28. Dans un langage hautement symbolique, riche en images scripturaires, le voyant de l'Apocalypse décrit la vision d'un signe dans le ciel comprenant une femme, un dragon et l'enfant de la femme.
Le récit d'Apocalypse 12 a pour but de donner au lecteur l'assurance de la victoire finale des fidèles de Dieu aux temps de la persécution et du combat eschatologique.
Au cours de l'histoire, le symbole de la femme a conduit à une variété d'interprétations.
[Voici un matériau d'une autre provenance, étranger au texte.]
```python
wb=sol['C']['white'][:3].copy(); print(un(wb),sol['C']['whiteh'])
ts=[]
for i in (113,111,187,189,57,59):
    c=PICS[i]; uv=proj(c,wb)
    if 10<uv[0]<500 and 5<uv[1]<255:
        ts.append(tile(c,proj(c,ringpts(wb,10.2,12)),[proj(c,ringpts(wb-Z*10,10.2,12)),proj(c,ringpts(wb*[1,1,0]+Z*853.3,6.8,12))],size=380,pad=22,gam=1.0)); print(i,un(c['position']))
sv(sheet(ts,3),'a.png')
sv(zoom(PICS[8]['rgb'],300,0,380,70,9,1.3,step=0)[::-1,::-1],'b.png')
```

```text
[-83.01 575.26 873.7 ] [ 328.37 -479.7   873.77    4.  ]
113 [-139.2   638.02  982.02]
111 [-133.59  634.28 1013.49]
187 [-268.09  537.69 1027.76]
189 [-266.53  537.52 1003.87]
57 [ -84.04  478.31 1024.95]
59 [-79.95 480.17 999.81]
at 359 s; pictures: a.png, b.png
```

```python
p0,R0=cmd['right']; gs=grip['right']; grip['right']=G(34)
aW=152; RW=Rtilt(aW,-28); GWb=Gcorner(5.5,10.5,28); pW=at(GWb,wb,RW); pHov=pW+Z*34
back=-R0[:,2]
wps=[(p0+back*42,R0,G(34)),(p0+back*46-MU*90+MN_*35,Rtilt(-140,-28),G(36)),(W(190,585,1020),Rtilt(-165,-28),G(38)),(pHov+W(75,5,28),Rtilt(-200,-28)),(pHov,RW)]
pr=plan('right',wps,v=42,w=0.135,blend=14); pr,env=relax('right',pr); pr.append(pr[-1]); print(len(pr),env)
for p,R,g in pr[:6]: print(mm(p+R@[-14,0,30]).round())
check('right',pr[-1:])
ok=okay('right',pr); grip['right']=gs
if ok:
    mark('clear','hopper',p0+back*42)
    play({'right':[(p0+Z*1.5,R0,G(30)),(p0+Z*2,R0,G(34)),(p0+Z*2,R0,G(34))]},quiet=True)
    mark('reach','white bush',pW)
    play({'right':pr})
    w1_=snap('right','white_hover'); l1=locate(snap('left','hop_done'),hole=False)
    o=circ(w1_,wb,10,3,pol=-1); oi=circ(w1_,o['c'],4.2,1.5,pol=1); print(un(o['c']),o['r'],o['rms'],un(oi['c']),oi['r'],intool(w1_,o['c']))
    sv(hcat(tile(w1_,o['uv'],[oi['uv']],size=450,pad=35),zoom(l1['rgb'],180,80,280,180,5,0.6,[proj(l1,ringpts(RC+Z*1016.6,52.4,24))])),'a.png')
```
La plupart des exégètes admettent que, dans son sens premier, la femme est une personnification collective : le peuple de Dieu, soit Israël, soit l'Église du Christ, voire les deux.
De plus, le style narratif de l'auteur suggère que la « pleine image » de la femme n'est atteinte qu'à la fin du livre quand l'Église du Christ devient la Jérusalem nouvelle triomphante (Apocalypse 21, 1-3).
Les difficultés réelles de la communauté de l'auteur sont placées dans le cadre de l'histoire dans son ensemble, qui est la scène où se poursuit la lutte entre les croyants et leurs ennemis, entre le bien et le mal, entre Dieu et Satan.
L'imagerie de la progéniture nous rappelle la lutte en Genèse 3, 15 entre le serpent et la femme, entre la descendance du serpent et celle de la femme.[1]
29. Cette interprétation essentiellement ecclésiale d'Apocalypse 12 admise, reste-t-il toujours possible d'y trouver une référence secondaire à Marie ?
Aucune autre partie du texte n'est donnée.